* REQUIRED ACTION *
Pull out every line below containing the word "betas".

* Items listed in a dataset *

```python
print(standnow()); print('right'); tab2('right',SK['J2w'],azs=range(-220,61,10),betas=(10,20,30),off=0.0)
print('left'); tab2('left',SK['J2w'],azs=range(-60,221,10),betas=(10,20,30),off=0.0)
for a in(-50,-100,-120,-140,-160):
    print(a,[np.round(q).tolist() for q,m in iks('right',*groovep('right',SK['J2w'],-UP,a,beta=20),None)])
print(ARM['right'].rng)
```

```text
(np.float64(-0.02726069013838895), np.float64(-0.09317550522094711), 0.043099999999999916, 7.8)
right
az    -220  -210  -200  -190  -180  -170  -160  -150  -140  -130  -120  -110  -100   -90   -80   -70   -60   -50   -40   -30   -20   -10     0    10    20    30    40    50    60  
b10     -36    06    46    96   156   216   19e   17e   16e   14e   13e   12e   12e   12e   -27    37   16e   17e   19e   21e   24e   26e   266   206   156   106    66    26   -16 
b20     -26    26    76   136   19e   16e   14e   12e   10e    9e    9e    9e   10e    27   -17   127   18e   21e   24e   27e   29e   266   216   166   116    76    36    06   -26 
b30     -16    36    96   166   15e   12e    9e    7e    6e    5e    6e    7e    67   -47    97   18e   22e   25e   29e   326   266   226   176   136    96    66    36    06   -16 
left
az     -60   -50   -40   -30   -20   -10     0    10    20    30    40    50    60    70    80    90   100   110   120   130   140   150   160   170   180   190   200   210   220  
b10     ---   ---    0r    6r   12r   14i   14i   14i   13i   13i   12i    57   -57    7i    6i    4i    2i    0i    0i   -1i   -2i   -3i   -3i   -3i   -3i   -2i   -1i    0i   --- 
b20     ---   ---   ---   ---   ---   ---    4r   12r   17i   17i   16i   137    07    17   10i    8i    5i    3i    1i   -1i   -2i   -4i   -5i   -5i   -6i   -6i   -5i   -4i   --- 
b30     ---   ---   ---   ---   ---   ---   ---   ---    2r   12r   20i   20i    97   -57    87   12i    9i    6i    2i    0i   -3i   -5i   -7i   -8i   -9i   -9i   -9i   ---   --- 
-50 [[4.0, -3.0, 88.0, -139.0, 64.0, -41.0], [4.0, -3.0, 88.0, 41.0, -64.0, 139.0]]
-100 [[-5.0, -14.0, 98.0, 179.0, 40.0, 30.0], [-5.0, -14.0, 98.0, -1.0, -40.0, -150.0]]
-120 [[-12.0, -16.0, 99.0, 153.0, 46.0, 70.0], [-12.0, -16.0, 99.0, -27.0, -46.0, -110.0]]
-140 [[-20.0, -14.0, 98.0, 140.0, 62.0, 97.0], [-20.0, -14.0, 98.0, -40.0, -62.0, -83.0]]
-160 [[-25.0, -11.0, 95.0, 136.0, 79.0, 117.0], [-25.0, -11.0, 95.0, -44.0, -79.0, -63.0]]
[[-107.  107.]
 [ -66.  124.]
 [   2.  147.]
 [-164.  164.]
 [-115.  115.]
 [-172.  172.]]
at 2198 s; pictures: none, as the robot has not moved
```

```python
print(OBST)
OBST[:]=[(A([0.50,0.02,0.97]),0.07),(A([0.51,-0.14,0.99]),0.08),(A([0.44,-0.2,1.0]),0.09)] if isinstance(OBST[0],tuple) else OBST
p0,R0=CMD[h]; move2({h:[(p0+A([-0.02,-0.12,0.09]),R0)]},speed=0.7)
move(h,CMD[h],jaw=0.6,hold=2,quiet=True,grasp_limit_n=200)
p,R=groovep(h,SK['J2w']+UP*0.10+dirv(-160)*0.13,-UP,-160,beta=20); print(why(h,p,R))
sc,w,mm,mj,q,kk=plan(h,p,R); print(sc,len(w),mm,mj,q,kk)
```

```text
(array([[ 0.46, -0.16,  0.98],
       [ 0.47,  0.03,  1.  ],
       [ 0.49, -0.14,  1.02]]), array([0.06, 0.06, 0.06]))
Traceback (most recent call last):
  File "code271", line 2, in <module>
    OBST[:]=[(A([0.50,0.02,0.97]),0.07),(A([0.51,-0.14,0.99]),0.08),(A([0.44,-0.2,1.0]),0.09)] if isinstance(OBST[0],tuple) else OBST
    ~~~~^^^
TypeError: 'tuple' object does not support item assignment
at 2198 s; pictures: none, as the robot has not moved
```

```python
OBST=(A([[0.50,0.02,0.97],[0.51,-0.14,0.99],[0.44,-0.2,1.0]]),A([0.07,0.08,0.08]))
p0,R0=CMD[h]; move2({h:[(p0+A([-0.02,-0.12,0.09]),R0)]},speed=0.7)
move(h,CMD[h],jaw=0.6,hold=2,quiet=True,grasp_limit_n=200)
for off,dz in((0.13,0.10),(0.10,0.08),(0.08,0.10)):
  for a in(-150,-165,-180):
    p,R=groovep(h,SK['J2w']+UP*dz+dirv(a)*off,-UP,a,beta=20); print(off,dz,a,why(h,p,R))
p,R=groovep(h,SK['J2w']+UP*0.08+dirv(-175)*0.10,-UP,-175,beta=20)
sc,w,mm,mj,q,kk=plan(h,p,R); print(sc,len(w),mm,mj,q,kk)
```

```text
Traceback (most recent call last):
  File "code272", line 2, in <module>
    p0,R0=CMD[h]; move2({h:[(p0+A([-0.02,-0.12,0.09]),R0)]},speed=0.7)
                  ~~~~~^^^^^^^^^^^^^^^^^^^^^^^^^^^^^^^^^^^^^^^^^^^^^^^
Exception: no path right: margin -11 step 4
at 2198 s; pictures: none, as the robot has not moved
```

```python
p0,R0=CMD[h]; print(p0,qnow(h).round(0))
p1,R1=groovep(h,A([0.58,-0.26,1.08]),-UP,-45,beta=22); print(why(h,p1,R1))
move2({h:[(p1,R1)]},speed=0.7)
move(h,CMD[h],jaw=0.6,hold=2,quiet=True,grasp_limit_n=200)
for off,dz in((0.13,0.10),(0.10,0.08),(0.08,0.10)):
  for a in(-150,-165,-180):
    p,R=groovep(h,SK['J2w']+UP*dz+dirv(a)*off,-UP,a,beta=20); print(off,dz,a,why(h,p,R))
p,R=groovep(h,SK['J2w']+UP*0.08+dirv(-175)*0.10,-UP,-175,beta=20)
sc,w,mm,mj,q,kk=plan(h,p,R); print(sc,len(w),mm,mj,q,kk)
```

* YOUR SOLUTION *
print(standnow()); print('right'); tab2('right',SK['J2w'],azs=range(-220,61,10),betas=(10,20,30),off=0.0)
print('left'); tab2('left',SK['J2w'],azs=range(-60,221,10),betas=(10,20,30),off=0.0)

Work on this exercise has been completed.